Le madri e i padri, i medici, gli psicologi, i preti, i pizzicagnoli: sono tutti adibiti alla custodia di fratelli. Non possiamo affibbiare solo agli angeli custodi tale compito.

Anche con la semplice nostra preghiera a favore di altri esercitiamo la custodia. E il Padre non ci permette di morire, se il nostro compito di custodire non è esaurito.
Gesù, poco prima di terminare il suo compito in questa vita, prega il Padre: “Quando ero con loro, io li ho conservati nel tuo nome, [coloro] che mi hai dato e li ho custoditi e nessuno di loro si è perduto” (Gv 17, 12).
Finito il compito di custodire, Gesù affida i suoi alla custodia del Padre, che soccorre con il suo Spirito.

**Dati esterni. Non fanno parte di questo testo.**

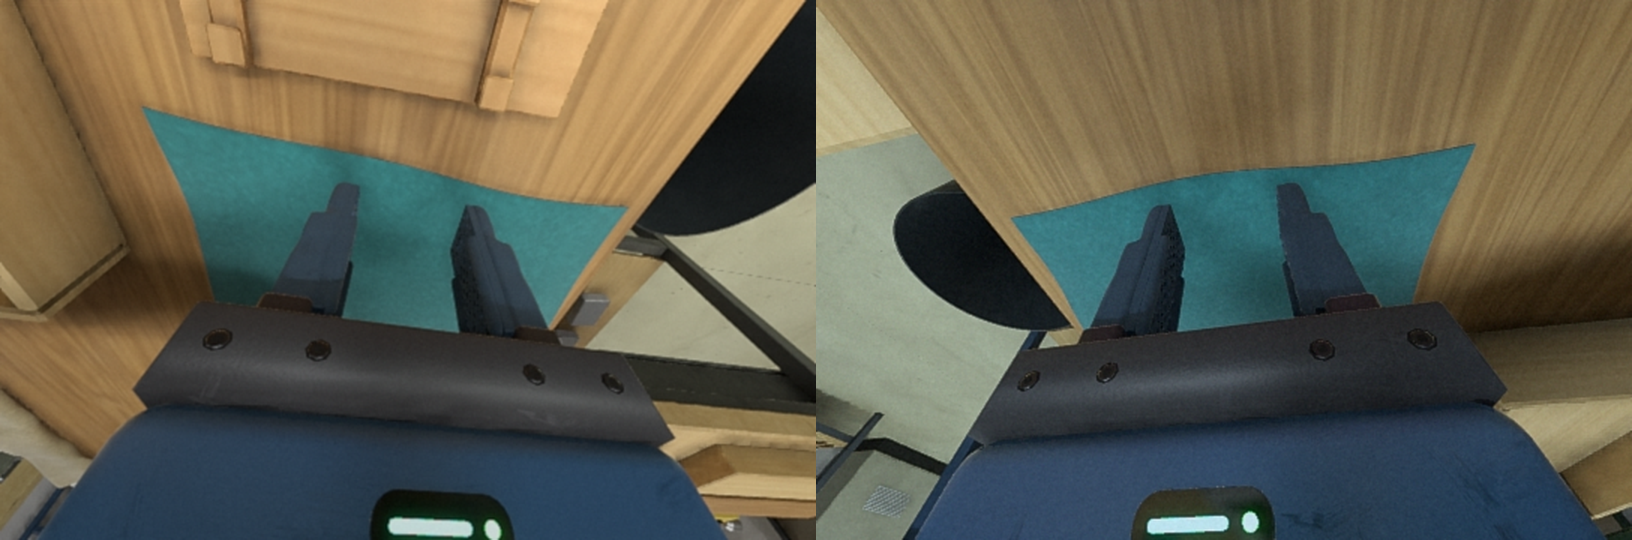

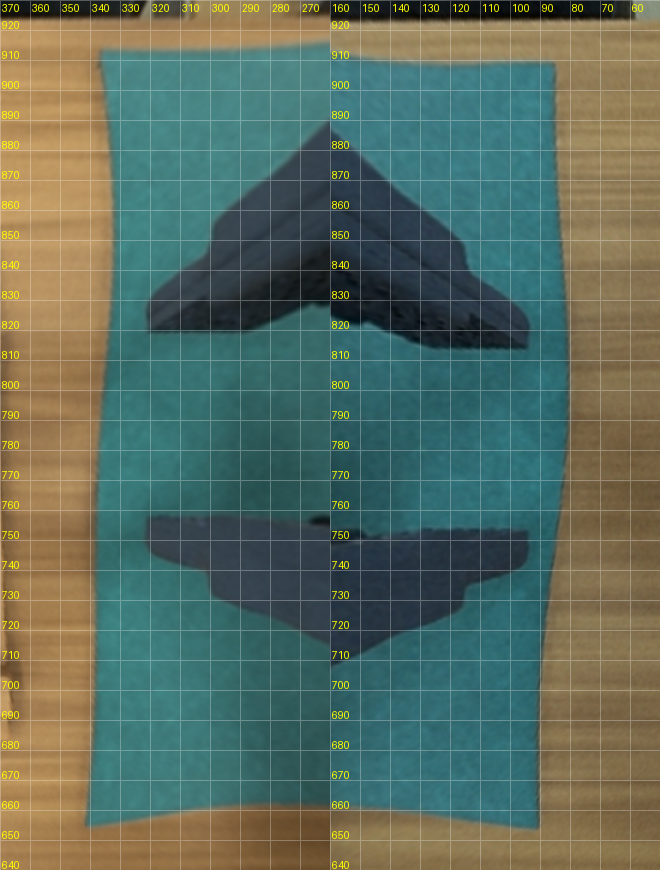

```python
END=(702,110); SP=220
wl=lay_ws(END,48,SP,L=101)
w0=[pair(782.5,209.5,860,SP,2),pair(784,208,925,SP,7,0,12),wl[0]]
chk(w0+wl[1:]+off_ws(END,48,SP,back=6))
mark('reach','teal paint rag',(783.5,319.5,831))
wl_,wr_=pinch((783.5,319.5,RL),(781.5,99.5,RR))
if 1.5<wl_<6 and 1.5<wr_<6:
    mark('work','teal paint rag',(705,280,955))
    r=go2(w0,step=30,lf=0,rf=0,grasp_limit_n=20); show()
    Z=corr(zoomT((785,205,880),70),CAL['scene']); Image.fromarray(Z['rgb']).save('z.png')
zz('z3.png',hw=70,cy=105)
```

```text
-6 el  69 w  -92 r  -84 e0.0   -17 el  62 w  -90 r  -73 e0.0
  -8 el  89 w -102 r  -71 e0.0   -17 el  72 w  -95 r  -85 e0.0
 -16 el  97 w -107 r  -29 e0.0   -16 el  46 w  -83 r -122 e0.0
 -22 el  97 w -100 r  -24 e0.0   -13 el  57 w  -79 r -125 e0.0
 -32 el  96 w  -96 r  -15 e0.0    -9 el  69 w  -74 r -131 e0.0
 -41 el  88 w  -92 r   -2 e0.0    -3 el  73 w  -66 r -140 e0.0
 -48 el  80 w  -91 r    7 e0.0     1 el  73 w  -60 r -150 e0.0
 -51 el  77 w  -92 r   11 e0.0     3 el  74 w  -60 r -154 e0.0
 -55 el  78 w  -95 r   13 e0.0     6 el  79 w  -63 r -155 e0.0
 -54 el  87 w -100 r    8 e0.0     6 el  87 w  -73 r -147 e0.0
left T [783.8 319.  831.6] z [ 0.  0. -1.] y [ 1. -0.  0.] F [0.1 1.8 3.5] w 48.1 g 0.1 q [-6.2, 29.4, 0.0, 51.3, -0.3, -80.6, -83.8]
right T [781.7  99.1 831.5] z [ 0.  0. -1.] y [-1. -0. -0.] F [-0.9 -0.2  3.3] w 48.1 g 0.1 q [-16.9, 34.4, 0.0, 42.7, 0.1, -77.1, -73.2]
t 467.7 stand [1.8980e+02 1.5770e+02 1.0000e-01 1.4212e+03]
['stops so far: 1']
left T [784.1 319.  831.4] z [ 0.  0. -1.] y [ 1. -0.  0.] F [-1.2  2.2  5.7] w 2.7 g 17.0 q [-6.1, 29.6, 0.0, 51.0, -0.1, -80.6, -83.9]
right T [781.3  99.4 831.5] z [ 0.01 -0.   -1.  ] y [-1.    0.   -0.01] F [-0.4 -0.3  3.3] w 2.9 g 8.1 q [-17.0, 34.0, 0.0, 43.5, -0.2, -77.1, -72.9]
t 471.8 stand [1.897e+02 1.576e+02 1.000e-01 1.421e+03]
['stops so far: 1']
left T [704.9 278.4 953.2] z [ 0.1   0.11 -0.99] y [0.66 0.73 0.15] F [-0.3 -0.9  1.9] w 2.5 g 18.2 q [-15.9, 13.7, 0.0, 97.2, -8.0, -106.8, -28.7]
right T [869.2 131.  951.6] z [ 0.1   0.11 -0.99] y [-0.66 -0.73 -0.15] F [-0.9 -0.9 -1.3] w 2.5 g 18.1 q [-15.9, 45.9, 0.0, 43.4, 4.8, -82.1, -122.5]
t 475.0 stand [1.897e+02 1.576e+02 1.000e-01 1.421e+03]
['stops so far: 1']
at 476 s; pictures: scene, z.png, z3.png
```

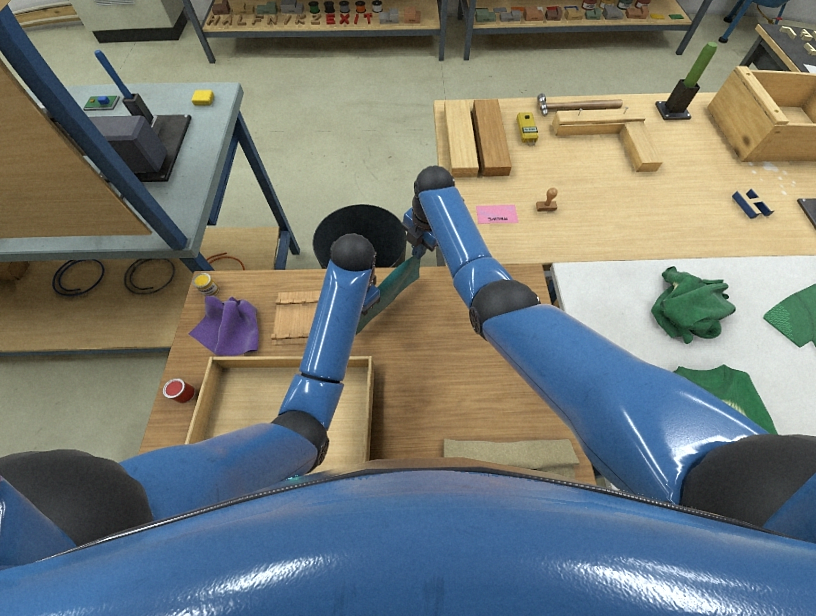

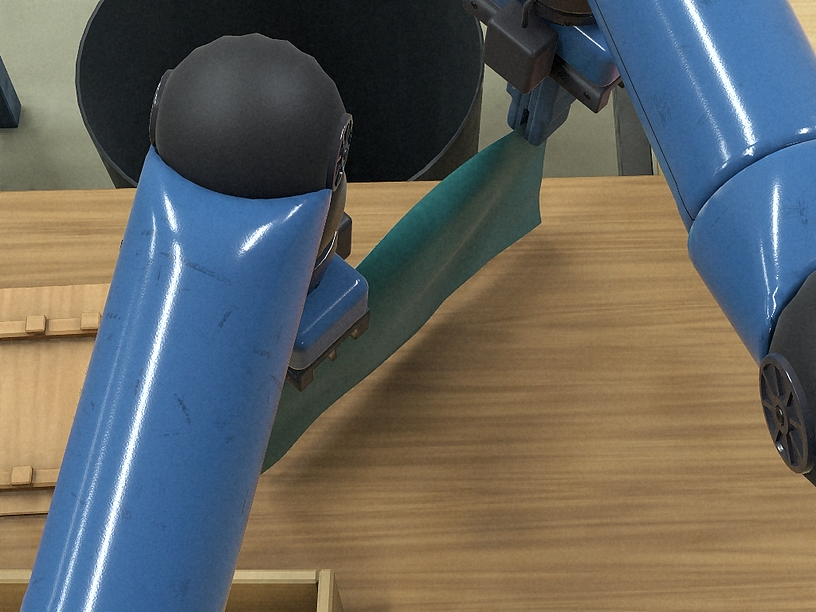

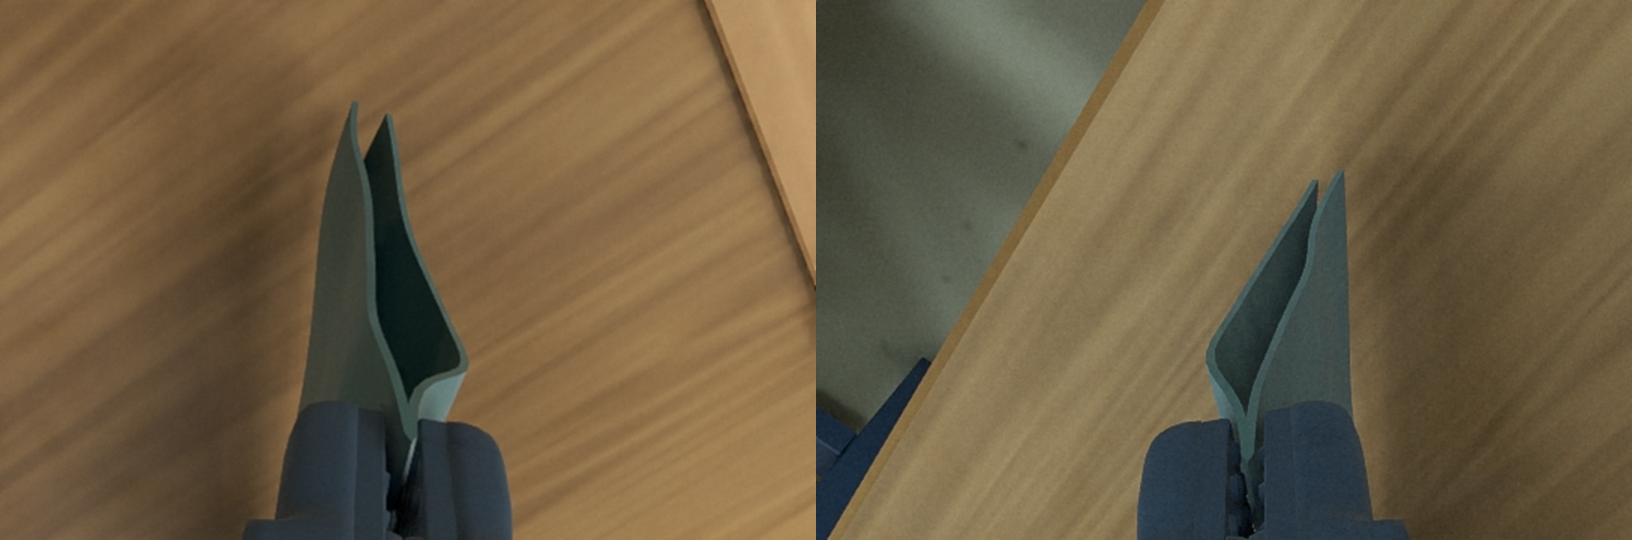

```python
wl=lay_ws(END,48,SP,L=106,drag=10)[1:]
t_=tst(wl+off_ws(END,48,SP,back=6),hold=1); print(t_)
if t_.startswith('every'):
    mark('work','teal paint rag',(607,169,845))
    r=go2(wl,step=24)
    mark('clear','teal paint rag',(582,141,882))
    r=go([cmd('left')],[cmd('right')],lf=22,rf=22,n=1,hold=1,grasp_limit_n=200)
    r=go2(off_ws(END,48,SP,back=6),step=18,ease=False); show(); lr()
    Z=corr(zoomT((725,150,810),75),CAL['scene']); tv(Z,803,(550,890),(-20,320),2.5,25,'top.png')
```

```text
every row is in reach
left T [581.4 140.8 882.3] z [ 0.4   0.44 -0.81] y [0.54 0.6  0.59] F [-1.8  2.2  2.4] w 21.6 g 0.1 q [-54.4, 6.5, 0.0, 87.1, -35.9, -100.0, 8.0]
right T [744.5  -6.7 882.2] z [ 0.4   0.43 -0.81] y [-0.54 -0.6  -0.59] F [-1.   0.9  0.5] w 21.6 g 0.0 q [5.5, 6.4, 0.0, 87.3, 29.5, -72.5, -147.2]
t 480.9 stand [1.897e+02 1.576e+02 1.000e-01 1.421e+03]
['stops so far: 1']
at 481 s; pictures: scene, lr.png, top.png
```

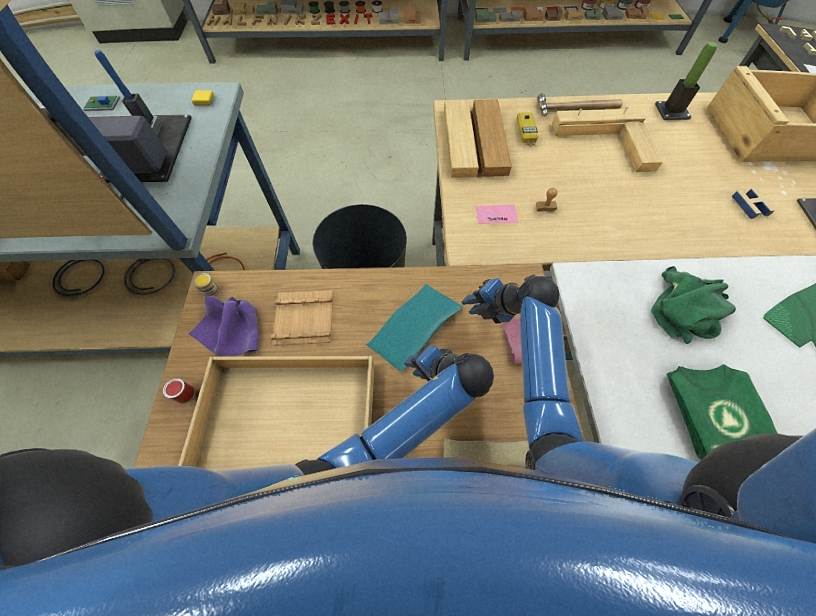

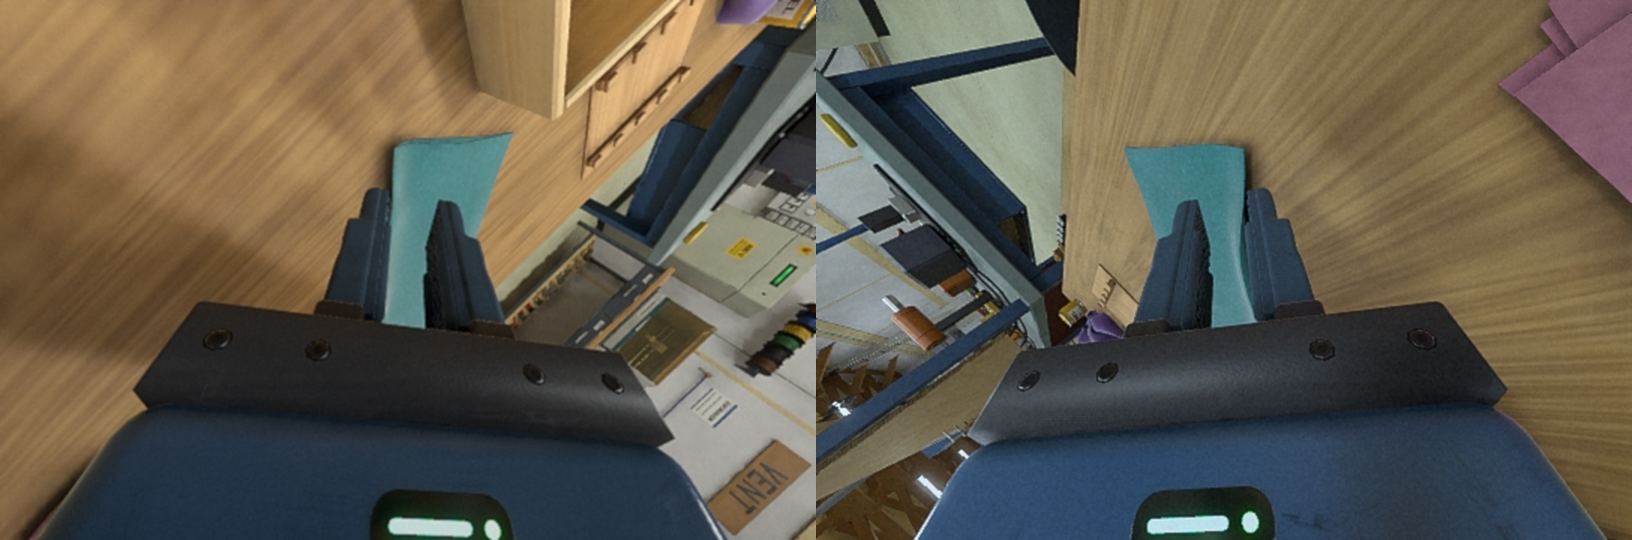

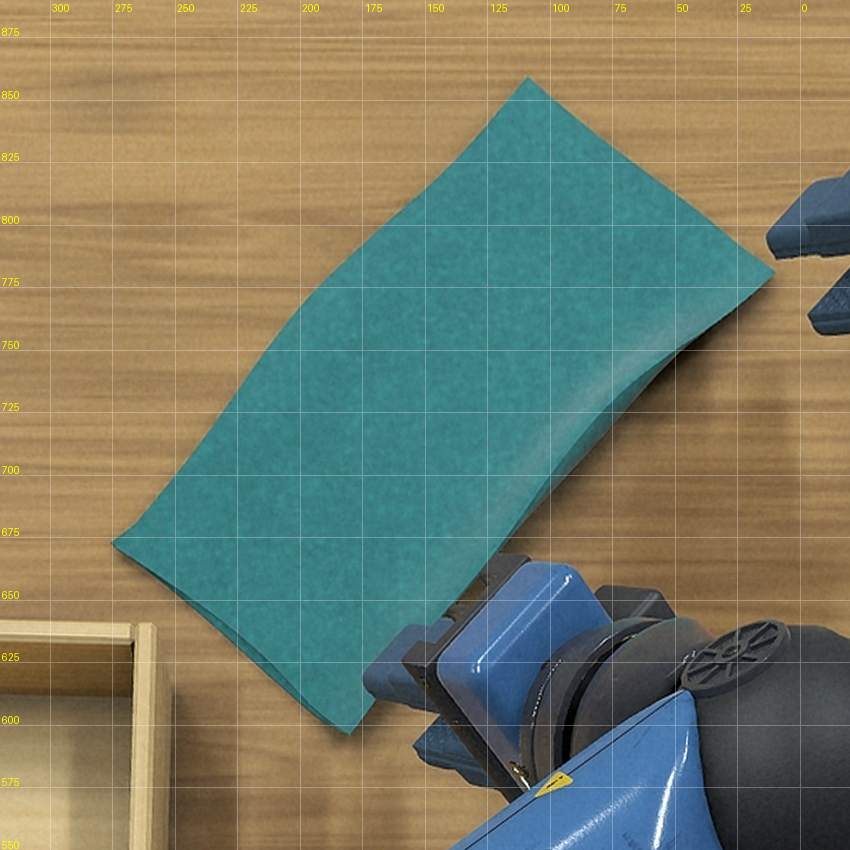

La missione di Gesù è passata a noi chiesa. Eppure è missione di tutti, nella loro situazione sociale, di custodire i fratelli. È compito e missione della polizia e dei politici. Anche questi non possono accontentarsi di successi, per grazia di Dio effimeri, ma sono obbligati al bene degli altri.
Non sempre è chiara la nostra missione di custodi. Spesso essa si esercita con la preghiera, con la parola, con lo scritto. Una cosa è sicura: il Padre ci fa vivere tutto il tempo necessario affinché possiamo completare la missione di custodi, prima di passare ad altri il testimone: proprio come fece Gesù.